Posted 27 Aug 2011 | Comments Off on Your Mailbox Is Over Quota | 1,903 views

Your mailbox is over quota. At least, that is what the sender wants you to believe. The email typically contains a dire warning that your email will be cutoff unless you follow the link and re-verify your account.

Unfortunately, the email is a scam. The email is a phishing attempt to collect login credentials for future use. The link in the email points to website which is not controlled by the email service provider. Usually the websites are horribly obvious fakes; however, sometimes the phisher takes time to clone the service providers web pages to provide a more realistic phish. Once a user has fallen for a phish, the login credentials are used in a spam campaign or stealthily used as stepping stone in an advanced persistent threat (APT).
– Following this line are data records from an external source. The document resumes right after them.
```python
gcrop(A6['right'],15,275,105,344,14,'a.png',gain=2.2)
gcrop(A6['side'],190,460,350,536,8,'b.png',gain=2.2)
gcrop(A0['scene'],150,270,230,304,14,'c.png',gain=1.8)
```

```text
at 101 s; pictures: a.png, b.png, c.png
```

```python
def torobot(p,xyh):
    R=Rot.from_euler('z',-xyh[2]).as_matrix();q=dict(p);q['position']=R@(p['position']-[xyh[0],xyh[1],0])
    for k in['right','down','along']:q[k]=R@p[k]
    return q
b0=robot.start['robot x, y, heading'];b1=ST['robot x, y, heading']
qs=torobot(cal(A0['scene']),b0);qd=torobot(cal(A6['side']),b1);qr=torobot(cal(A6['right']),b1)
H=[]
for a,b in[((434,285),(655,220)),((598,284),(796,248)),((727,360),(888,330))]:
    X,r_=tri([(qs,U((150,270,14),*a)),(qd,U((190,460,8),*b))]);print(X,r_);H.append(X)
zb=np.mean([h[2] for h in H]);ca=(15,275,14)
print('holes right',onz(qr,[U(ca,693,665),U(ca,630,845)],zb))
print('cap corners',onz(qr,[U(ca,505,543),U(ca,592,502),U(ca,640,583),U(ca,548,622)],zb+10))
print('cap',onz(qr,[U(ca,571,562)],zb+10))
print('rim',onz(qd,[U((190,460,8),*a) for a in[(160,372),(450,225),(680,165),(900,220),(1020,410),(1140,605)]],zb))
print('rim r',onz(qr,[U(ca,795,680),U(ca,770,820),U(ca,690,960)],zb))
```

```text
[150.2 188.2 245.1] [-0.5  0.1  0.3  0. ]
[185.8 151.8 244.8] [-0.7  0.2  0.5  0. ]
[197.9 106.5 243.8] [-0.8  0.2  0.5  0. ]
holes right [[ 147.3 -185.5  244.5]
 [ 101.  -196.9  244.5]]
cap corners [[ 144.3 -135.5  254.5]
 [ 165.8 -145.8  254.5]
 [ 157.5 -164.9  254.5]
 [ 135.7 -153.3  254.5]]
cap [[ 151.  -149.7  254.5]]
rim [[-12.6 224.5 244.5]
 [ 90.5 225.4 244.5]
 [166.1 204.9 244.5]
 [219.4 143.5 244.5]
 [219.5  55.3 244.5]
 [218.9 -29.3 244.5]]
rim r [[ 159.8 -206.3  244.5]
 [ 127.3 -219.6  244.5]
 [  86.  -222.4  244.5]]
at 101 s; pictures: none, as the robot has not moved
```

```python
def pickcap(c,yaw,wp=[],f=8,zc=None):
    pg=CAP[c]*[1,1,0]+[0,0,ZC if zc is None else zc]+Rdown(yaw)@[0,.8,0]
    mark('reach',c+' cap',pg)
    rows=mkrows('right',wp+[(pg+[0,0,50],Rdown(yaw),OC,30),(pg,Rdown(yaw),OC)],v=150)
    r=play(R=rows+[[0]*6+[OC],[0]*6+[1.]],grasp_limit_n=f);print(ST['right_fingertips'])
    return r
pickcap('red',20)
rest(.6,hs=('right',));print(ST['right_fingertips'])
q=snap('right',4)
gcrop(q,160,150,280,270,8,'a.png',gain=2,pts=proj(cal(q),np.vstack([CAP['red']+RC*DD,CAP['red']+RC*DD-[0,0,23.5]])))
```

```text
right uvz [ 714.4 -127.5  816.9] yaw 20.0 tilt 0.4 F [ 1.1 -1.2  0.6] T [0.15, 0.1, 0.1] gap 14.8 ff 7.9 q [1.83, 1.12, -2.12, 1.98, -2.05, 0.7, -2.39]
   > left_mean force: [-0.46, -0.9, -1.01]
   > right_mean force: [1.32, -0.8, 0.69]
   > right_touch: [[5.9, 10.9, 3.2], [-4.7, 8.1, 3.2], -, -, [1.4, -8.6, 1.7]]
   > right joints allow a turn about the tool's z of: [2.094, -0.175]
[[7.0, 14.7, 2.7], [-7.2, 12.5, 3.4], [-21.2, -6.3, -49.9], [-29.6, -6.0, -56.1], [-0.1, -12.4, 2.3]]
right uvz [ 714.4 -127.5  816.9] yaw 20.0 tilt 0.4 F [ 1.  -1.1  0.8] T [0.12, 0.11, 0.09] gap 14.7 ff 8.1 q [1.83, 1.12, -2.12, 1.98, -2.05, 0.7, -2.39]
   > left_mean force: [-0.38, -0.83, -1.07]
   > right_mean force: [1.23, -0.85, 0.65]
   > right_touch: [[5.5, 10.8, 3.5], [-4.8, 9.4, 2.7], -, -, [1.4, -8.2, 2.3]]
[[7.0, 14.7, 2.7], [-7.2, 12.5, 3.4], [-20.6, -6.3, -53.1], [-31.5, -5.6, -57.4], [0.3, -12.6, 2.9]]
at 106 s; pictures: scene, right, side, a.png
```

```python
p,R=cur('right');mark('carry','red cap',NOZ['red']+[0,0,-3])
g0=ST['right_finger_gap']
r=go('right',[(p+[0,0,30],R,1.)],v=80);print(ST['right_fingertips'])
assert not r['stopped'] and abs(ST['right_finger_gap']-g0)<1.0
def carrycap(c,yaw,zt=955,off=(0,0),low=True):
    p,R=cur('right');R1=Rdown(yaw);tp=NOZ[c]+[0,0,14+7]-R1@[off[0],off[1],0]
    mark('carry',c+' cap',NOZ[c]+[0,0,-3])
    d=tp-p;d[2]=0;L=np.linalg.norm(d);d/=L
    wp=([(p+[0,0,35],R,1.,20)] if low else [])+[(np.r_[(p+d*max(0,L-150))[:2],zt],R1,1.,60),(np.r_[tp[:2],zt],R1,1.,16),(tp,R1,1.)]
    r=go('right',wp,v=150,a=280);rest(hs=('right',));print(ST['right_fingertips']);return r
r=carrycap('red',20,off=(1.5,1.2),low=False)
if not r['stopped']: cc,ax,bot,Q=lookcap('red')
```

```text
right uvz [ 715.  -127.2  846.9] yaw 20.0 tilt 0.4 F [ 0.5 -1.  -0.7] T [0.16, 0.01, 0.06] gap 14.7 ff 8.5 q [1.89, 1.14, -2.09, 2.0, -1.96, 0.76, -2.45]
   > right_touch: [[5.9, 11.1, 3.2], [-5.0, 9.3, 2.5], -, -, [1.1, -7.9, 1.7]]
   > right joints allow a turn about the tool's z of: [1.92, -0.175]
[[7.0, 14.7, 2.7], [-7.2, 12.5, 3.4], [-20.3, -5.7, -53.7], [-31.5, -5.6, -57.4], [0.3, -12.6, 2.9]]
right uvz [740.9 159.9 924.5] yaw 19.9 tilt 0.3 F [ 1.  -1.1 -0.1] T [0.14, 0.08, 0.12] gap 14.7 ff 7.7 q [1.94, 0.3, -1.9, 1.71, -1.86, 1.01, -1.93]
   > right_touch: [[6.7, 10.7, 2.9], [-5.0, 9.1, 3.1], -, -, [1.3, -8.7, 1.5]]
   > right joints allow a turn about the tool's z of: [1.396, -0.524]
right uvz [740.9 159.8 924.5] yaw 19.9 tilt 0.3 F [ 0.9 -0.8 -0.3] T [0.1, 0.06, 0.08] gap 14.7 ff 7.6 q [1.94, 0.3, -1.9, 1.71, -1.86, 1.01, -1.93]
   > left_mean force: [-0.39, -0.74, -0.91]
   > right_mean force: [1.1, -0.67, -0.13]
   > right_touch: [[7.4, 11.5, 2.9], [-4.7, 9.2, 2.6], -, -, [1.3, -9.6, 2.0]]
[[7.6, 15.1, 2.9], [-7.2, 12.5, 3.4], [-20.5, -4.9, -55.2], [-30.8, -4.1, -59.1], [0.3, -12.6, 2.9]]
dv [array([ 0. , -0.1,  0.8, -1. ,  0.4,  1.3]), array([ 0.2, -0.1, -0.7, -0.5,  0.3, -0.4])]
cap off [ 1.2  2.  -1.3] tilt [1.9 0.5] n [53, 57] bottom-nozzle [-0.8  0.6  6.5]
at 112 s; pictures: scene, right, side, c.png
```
When the compromised account is used in a spamming campaign, the email is much more difficult to block. Large organizations that rely reputation services are caught off guard because the spammer is using an account which has already passed the security perimeter and is completely white listed or sending under relaxed filter rules. Antivirus software is a essentially useless because the email does not directly contain anything that is inherently malicious.  If the compromised account is used as part of an APT, the account owner or IT department may not discover the malicious use for quite a while.

A layered defense is always most effective. User education is layer one. Account owners need to be reminded that their email service provider or their IT department will never ask for their password. Train users to verify communications thought proper channels. Instead of following the link in the email, the user should go directly to their service providers website for information. Reputation services are a good second layer. All of the major browsers include URL filtering functions. Some antivirus vendors also provide browser plugins. Layer three is separation. When possible, use different passwords for different sites or use two factor authentication.

When in doubt, delay and contact your service provider or IT department. A little extra caution is safer that any side affects from any dire warnings in the phish email.